Une délégation militaire américaine a d'ailleurs entamé samedi à Beyrouth des discussions avec l'armée libanaise sur les modalités de mise en oeuvre du retrait israélien de l'une de ces "zones pilotes".

- "Chances limitées" -

L'accord-cadre a été conclu après l'entrée un vigueur d'un cessez-le-feu fragile dans la nouvelle guerre qui a éclaté entre le Hezbollah et l'armée israélienne. Le mouvement chiite pro-iranien avait entraîné le Liban dans la guerre le 2 mars en bombardant Israël pour soutenir l'Iran.

L'armée israélienne poursuit cependant des frappes limitées dans le sud et procède à des destructions dans les villages qu'elle occupe selon les médias officiels libanais.

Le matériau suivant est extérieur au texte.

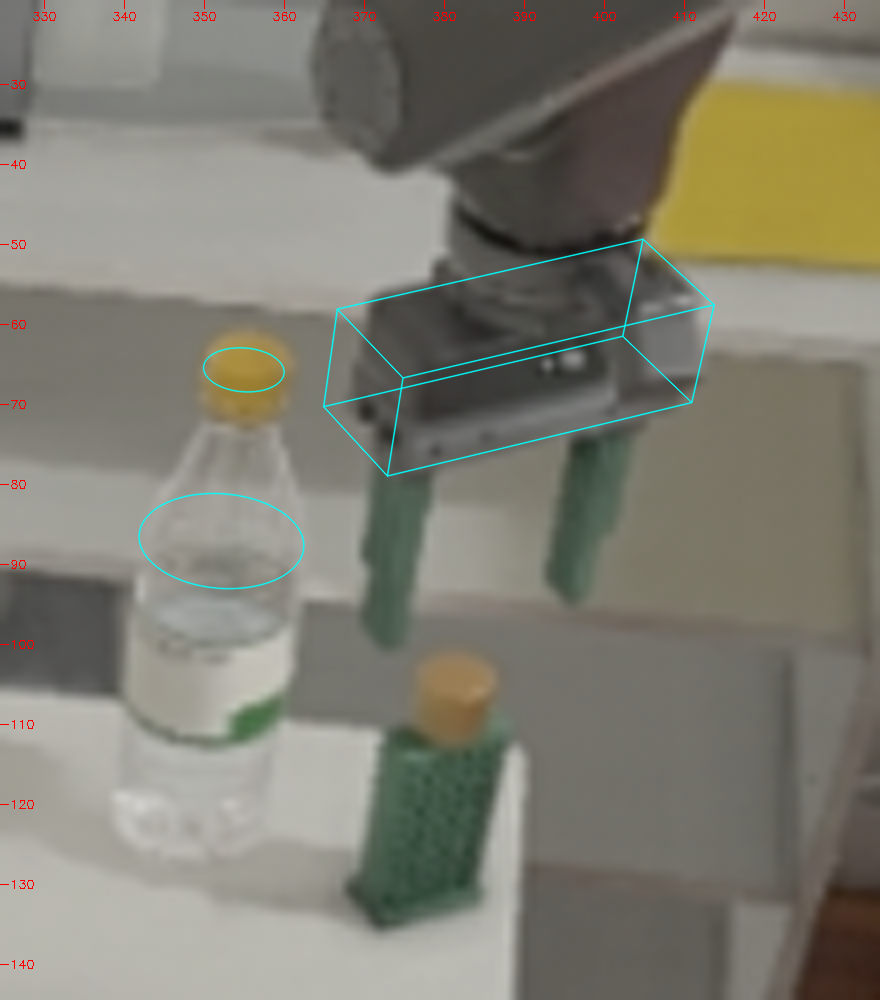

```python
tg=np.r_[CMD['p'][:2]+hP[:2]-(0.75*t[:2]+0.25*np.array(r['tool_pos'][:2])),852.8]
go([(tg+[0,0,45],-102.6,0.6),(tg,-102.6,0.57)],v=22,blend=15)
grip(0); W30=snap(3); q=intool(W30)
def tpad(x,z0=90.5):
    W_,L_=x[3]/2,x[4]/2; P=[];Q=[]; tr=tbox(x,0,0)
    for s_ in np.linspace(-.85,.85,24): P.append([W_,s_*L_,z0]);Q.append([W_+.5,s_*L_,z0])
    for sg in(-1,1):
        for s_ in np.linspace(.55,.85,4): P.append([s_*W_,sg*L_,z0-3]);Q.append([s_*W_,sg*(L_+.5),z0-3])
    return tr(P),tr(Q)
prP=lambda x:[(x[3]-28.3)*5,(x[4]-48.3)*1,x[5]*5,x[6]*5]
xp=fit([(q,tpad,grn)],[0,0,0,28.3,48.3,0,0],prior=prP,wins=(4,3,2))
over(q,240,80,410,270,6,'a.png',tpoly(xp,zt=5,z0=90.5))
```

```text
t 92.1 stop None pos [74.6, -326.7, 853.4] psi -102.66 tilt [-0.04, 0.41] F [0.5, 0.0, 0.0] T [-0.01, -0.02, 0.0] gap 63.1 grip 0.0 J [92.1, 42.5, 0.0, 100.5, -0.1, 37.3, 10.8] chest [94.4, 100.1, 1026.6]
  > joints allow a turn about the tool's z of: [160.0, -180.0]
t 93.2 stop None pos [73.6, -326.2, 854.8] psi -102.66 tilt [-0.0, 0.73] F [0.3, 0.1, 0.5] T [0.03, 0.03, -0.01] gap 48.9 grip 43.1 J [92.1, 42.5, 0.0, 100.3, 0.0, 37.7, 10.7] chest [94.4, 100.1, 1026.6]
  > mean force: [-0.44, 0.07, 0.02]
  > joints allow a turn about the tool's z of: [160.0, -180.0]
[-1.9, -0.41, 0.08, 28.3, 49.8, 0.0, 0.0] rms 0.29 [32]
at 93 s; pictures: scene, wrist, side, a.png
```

Depuis le début de ce conflit, ces frappes israéliennes ont fait depuis plus de 4.300 morts, selon les autorités libanaises. Sur la même période, l'armée israélienne a annoncé la mort de 38 soldats et d'un contractuel civil au Liban.

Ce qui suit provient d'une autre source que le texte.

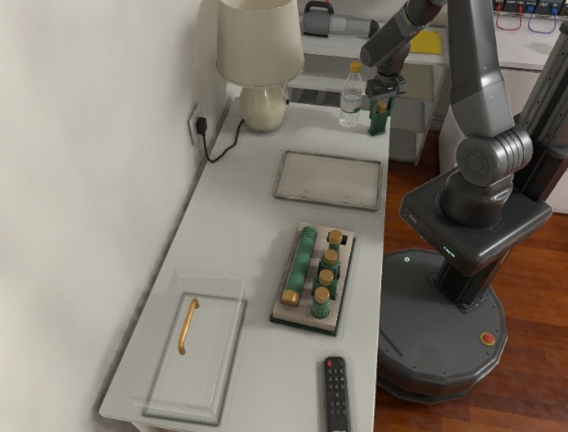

"Les chances d'une percée à Rome sont assez limitées (..) Ce à quoi nous pourrions assister, c'est plutôt une sorte d'opportunité de montrer que le processus est encore en place (..) qu'il y a des négociations qui perdurent malgré les oppositions et les obstacles qui commencent à apparaître", estime Karim Bitar, enseignant à Sciences Po Paris.

Téhéran avait exigé le cessez-le-feu au Liban pour conclure un protocole d'accord avec Washington le 17 juin.

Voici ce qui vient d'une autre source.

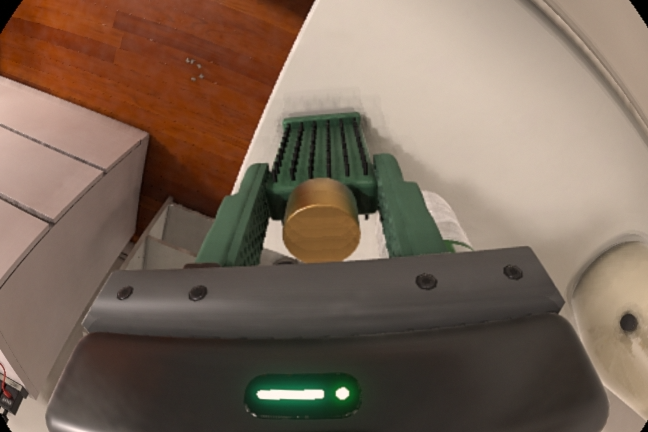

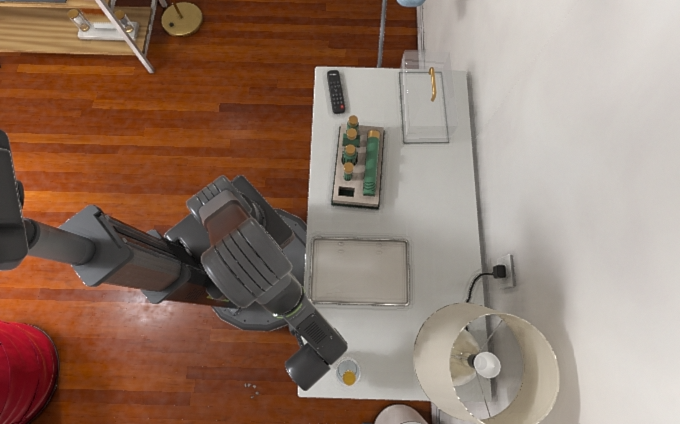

Mais ce texte semble avoir volé en éclats après des frappes américaines et iraniennes au Moyen-Orient d'une ampleur inédite depuis la mise en place d'un cessez-le-feu début avril. Dans la nuit de lundi à mardi, les Etats-Unis ont mené pour la troisième nuit consécutive de frappes contre l'Iran avant le rétablissement prévu mardi du blocus naval des ports iraniens.

"Les Iraniens veulent établir un lien entre les deux dossiers, tandis que nous souhaitons les dissocier", affirme Orna Mizrahi.

"Chaque fois qu'ils en auront l'occasion, ils (les Iraniens) chercheront à faire échouer ce qui se passe sur la scène libanaise", ajoute cette chercheuse spécialiste du Liban à l'Institut pour les études de sécurité nationale (INSS) de Tel-Aviv. Mais l'analyste israélienne estime que les priorités de Téhéran aujourd'hui sont le détroit d'Ormuz et le dossier nucléaire.

Karim Bitar affirme pour sa part, que le risque d'une reprise des violences au Liban en raison du contexte régional "n'est bien évidemment pas négligeable".

"Mais je pense que l'Iran aujourd'hui y réfléchira à deux fois avant de demander au Hezbollah de lancer de nouvelles frappes contre Israël", dit-il.

Selon lui, Téhéran "souhaite maintenir le Hezbollah comme instrument de dissuasion à long terme et ne veut pas l'utiliser immédiatement pour ouvrir un nouveau front".